Obsessive-compulsive disorder (OCD) may disrupt regular life and potentially lead to depression too. The Department of Psychiatry at Singapore General Hospital shares its causes and treatments.
A person with obsessive-compulsive disorder (OCD) gets regularly beset by an “obsession” – repetitive, intrusive ideas or thoughts. These are not in harmony with the person’s values, and result in a lot of anxiety.
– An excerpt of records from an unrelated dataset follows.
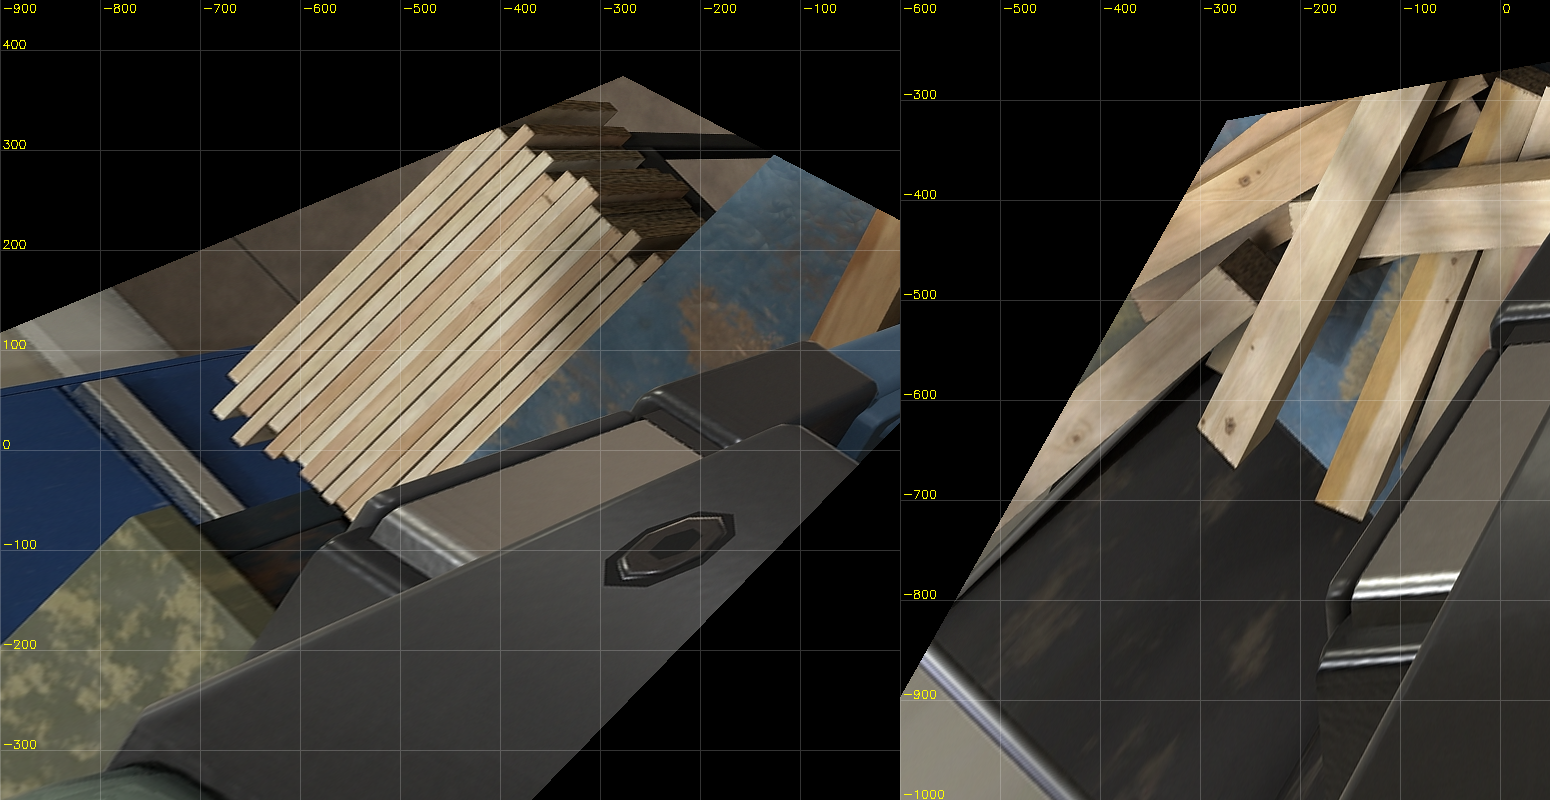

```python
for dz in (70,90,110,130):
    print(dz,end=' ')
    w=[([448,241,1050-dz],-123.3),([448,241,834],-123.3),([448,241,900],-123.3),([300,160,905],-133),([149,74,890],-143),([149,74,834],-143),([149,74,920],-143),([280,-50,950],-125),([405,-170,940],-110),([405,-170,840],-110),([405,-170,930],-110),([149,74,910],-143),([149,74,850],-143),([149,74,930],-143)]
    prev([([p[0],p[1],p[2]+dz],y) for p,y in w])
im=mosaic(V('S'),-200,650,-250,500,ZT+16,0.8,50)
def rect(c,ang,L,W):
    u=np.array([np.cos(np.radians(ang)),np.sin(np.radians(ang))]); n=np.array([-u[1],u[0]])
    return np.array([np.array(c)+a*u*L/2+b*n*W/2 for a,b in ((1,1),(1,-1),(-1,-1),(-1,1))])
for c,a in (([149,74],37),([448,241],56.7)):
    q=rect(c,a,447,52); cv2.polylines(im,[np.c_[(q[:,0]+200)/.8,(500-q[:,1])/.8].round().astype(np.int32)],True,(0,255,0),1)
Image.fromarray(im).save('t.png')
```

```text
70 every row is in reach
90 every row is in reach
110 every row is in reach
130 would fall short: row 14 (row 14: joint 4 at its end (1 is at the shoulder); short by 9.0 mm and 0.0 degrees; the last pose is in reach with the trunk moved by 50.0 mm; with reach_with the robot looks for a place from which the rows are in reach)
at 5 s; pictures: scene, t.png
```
In an attempt to relieve the anxiety, the person may repeatedly engage in certain behaviours or rituals or mental acts, which are called “compulsions”.
The type of OCD often portrayed on TV is cleaning. These sufferers have recurrent intrusive thoughts about cleanliness. Some have the fear that if they remain unclean, misfortune may strike their family. They may then wash their hands or spend an excessive amount of time in the shower washing up in a specific order.
If they think they missed a step, they may start all over and the bathing can take many hours, chalking up massive utility bills. Their skin can also break. Unfortunately, these cleaning rituals do not realistically neutralise their fears.
Some patients are so exhausted that they avoid stepping into the bathroom for days. They may even get their family members involved in the cleaning rituals.
Apart from cleaning, the other common compulsive behaviours are checking and counting. For example, the person has to make sure that the main door is locked or the tap is turned off, and then goes back again to check. “Some patients have broken their door knobs from the repetitive checks,” says Dr Victor Kwok, Consultant, Department of Psychiatry, Singapore General Hospital (SGH), a member of the SingHealth group.
“Persons with OCD are often aware that these thoughts and rituals are irrational or excessive, but they cannot stop,” says Dr Kwok.
Obsessive-compulsive disorder is one of top three mental disorders in Singapore. About 3 per cent of the adult population will suffer from OCD during their lifetime, according to the Singapore Mental Health Study (2010).
On average, OCD sufferers wait nine years after the start of their symptoms to seek help. The OCD may stop them from leading a normal life and some patients are unable to work. Patients may develop depression too.
What causes OCD?
Doctors have agreed that OCD is due to a combination of both psycho-social and biological factors. Brain imaging of these patients have identified changes in the structure of the brain. It is also believed to be due to problems with certain brain circuitry. Low levels of serotonin (a neurotransmitter or brain chemical) have been linked to it. Some cases have been attributed to childhood throat infections.
Treatment for OCD
Doctors usually treat OCD patients with both medication and psychotherapy such as exposure and response prevention (ERP).
“About 50 to 70 per cent of patients can get their OCD under control,” says Dr Kwok.
Doctors may prescribe selective serotonin re-uptake inhibitors (SSRIs) and these are often required at high doses. “The gold standard is still clomipramine, an older medication that is a tricyclic antidepressant, but because of the many side effects, it is not the first choice,” says Dr Kwok.
In ERP, OCD patients obsessed with cleanliness may be asked to expose themselves to dirt. They have to stay with the anxiety-provoking situation and let the fear climb. During this time, they must abstain from performing the ritual of cleaning for as long as they can.
Repeated exposure will lead to the person habituating to the fear. “Patients need a lot of motivation to undergo therapy,” says Dr Kwok.”
In some facilities, there are community outreach teams that can go to the patient’s house to help them and their family. “The family members need a lot of support too. They are also told to stop being part of the ritual, and the outreach team may even enlist them in therapy.”
In very severe cases that do not respond to both therapy and medications, a neurosurgeon may be asked to assess the patient and perform a complicated operation to cut the circuits linked to OCD. “This is reserved for very severe cases and the operation is extremely rare. A committee has to assess whether the patient has exhausted all other options because of the risks involved,” says Dr Kwok.